Great write up! Very thorough and useful for the coming change of season. Also, I noticed you mentioned after market pitzips on your shell. Did you add these yourself or have a company/tailor do it? Any resources you could share?
Thanks
Excellent article Stephen! Thank you very much.
Chad, Stephen talks about the pit zips he had added in THIS thread
Hi Chad: I have had pit zips added by two local companies, both of whom did very good jobs. Gear Re-store USA in Thornton, CO, https://gearrestore.com/ and click on the US store or Boulder Mountain Repair in Boulder, CO https://bouldermtnrepair.com/
Thanks Stephen! Thats actually in my neck of the woods! I’ll check it out! I look forward to more great content!
Thank you Stephen,
I know you suggest something with a high MVTR, pit zips, 2 way front zipper, and adjustable sleeve cuffs. Would the MVTR really matter if you have a jacket with the other three things like the, https://antigravitygear.com/shop/product-category/ultralight-backpacking-rain-jacket-with-pit-zips/ that can really open up and if so how and why? Thank you.
If so, I would have worn my Versalite forever and the Versalite likely has far higher MVTR than the garment you link to. A large part of what works for you depends on your MET level and the environmental conditions you hike in. Also, how frequently you are willing to change layers during your activity.  So my solutions may not be your solutions.  The higher the MVTR and the greater the ventilation possibilities, the more I can adapt to a set of conditions without adding or removing layers. I can maintain protection from rain, cold and wind over a much greater range of conditions if I can readily dump moisture while preventing wind and rain from entering my outer layer. As this becomes inadequate to keep up with moisture production, I can open the ventilation I need.
That jacket that you link to, as stated in the description, is not breathable. It is designed as a rain jacket.  It will be like wearing a plastic bag. You will rely entirely on having enough wind moving through the jacket ventilation openings to remove moisture. This could be a problem in still air at hiking speeds.  In the attempt to remove moisture by opening the zips, you will compromise your ability to be protected from wind, cold and rain. I am guessing that backpacking in such a jacket will result in moist layers and discomfort. When the weather turns cold or windy, you will be constantly fiddling with zippers to try to dump moisture while trying to maintain comfort in adverse conditions.
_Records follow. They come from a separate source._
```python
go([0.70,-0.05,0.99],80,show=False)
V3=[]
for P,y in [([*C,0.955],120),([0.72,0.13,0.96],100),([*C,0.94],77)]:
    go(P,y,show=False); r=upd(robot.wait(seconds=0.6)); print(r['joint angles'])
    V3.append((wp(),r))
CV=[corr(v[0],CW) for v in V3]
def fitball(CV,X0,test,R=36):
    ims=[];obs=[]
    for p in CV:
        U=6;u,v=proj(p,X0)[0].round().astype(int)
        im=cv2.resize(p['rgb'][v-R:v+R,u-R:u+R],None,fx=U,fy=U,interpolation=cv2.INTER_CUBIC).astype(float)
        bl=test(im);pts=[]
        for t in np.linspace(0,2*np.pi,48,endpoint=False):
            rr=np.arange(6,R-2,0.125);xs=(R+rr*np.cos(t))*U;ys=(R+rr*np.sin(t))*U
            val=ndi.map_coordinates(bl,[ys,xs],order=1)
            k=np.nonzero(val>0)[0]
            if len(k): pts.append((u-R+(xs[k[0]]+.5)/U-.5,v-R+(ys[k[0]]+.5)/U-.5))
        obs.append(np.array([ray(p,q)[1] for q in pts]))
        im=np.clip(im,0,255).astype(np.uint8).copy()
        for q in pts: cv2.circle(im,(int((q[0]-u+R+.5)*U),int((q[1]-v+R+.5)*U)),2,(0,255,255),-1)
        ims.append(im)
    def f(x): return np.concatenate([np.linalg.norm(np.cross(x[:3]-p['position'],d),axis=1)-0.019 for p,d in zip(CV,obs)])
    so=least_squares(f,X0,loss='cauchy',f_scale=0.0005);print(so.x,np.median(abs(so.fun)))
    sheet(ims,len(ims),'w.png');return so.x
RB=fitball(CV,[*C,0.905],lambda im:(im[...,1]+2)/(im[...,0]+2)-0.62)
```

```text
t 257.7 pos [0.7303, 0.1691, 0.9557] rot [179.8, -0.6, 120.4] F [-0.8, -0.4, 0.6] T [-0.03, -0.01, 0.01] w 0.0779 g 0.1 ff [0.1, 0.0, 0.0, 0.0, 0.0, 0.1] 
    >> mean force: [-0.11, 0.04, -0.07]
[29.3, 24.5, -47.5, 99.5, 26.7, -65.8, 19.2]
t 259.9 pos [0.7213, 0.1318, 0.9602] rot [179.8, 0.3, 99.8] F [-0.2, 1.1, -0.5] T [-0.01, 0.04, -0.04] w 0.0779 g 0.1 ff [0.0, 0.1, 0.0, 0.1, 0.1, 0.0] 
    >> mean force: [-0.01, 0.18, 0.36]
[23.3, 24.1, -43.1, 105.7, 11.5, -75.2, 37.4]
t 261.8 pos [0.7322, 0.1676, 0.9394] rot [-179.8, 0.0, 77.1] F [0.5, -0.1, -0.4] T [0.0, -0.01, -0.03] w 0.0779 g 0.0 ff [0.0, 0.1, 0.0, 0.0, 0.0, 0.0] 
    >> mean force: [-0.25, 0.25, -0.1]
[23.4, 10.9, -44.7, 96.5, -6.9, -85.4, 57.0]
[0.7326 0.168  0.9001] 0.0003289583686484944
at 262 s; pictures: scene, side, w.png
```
Stephen, what’s the MVTR of the Montbell Versalite? I’ve heard such good things about it and had great experience with the earlier Montbell Peak Shell, which, while not super breathable, was a big step up from the Patagonia rain shell I used before it and impressively durable.
Also, if you don’t mind my asking, how much did they charge to put the pit zips in your jacket, including labor + materials, and what type of zipper did you install?
I’ve hesitated with Shakedry due to concerns about the durability. Also, it would be nice to have some color options other than black.
Thank you then. I guess it would be nice if they made these more MVTR jackets in an XXL but I have not seen one yet that you source. If you do know of one, please let me know. 6’5″, 220#s with a long torso puts me out of most things. Thank you
Ethan: Versalite is around 2300 on my scale. Montbell lists the results on the Japanese test scale that most use. It is 43000 for Versalite and 80000 for the Peak Dry Shell (Shakedry). Versalite is in a different league than the Montbell Shakedry. I have paid from $100 to $120 for pit zip installation. YKK waterproof zipper was installed. As you can see, a lot of trade offs go into this decision.
I am going to try and pair the EE Visp with the Macpro Nitro and will let you know how the Visp runs. Â Appreciate all your knowledge and advice. Â Steve
Hello Stephen,
Would the difference of about 500 Shakedry and Houdini using the Alpha Flash be noticeable? Thank you.
I think so. Let me put it this way: During winter use, I seldom get condensation on the interior of my Shakedry jacket. When I used a Versalite or Houdini, which both have similar MVTR, I often would get condensation on the interior of my wind layer. The Versalite pit zips improved performance in marginal conditions, compared to the Houdini.
Thank you. And I believe you said the next rain jackets after the ShakeDry would be the Electrospuns. And certain models of those that stand out? Thank you for all the testing you do, it looks like it is really changing people’s perspectives and viewpoints.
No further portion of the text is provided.